Als Expertin für digitale Transformation kennt Sunnie Groeneveld den Digitalpuls der Schweizer Wirtschaft. Im zweiten Teil des Interviews spricht sie darüber, wie ein Buch bei der digitalen Transformation helfen kann. Und weshalb «Alter gleich Erfahrung» nicht immer stimmt.
Sunnie Groeneveld, was ist Digital Leadership für Sie?

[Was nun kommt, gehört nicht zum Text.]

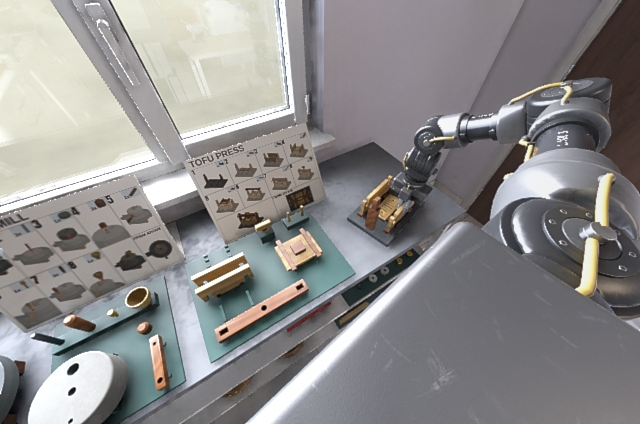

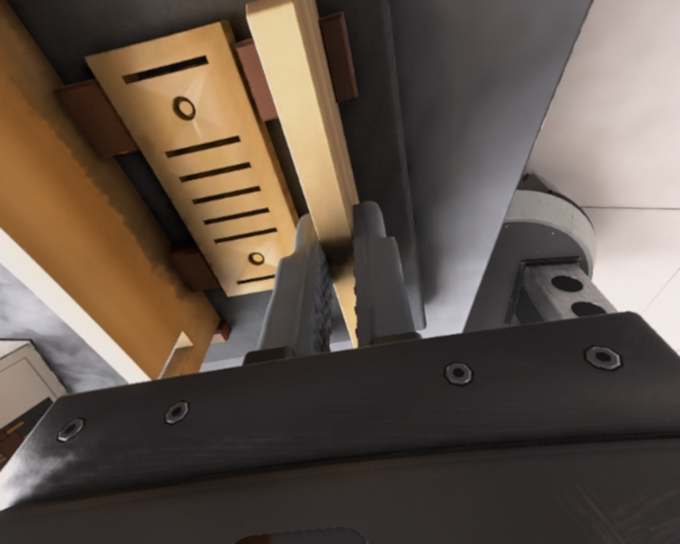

Ein Digital Leader ist jemand, der oder die ein solides Technologieverständnis hat und über Begeisterungsfähigkeit, Mut, Neugierde und das Selbstverständnis verfügt, nie ausgelernt zu haben. Es braucht Leaderinnen und Leader, die zugeben, dass sie (noch) nicht alle Antworten haben. Die Offenheit und Dialogbereitschaft signalisieren und auch bereit sind, Vulnerabilität zu zeigen – diese Authentizität ist keine Schwäche, sondern Grösse! Ausserdem gehört etwas Paranoia vor neuen digitalen Innovationen dazu, denn man weiss eigentlich nie, was noch um die Ecke kommen könnte.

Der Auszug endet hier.